Ensure safety at all project sites in the country
After the avoidable loss of five lives – six lives, if we count the guard who was similarly killed last year – by the fall of a girder of the Bus Rapid Transit (BRT) Line-3, the authorities finally seem to be prioritising safety precautions at project sites. Reportedly, the Bangladesh Bridge Authority (BBA) has issued directives to reinforce safety at all its project sites, the Dhaka North City Corporation (DNCC) has called a meeting of all implementing agencies, and the Road Transport and Highways Division (RHD) has insisted that the contractors submit a safety plan to be approved before work can resume on the BRT project. These are undoubtedly welcome moves, but we can hardly pat the state agencies on the back for doing what they should have done at the beginning of the projects – not after lives have already been lost needlessly.

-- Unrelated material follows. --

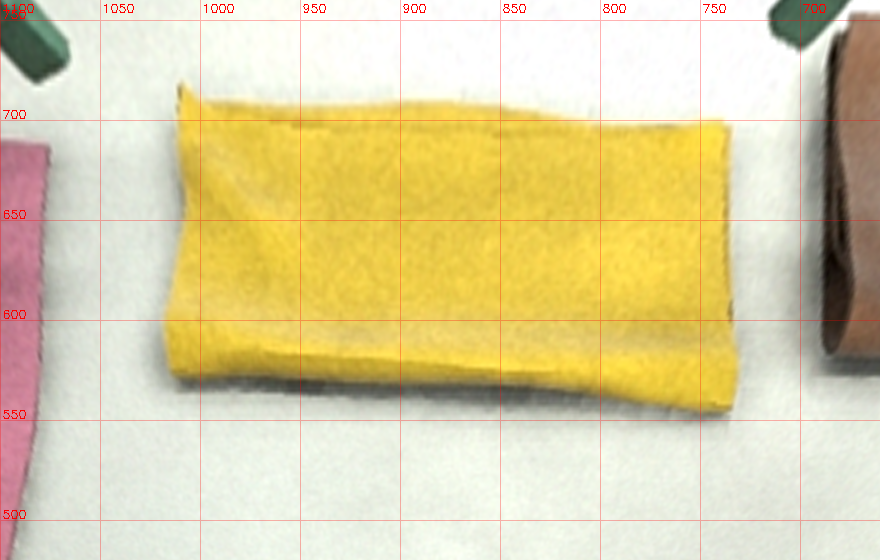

Why must a safety plan be submitted now, and why must directives be issued to maintain international safety standards at project sites? How can a Tk 4,268 crore project lack a safety plan and dedicated officers to ensure compliance, when this should have taken precedence at the initial design and implementation stages? Despite previous accidents at the sites, why did the authorities not evaluate their blind spots and take urgent steps to hold the contractors and officers who were negligent accountable? If, as the DNCC mayor claims, he had conveyed his concern to the project implementation authorities on "several occasions," why did the authorities not respond or take action? What, if anything, did the mayor do to follow up on his concerns when he saw that no action was being taken? They must answer to the public, and they must do so now.
Shifting the blame onto the contractors alone, as the probe committee report appears to have done, and taking stopgap measures to tackle a PR nightmare will not bring about the structural reforms necessary to make our roads and highways safe. If the authorities are really serious about ensuring public safety, they must own up to their omissions and hold those in positions of power responsible for the grave oversight that has led to the unacceptable loss of lives. Instead of pointing fingers at others, they must point it towards themselves and ask what needs to change within their respective institutions. They must examine what's missing in how development projects are currently conceived, designed and implemented, and also check corruption at all stages of the process.
Most importantly, the government and all the relevant implementation agencies must now urgently take stock of all the ongoing development projects across Bangladesh and take proper measures to ensure that international safety protocols are being followed at each and every site. Whatever action they take at the BRT site must be replicated across all development sites in the country for any measure to be truly meaningful.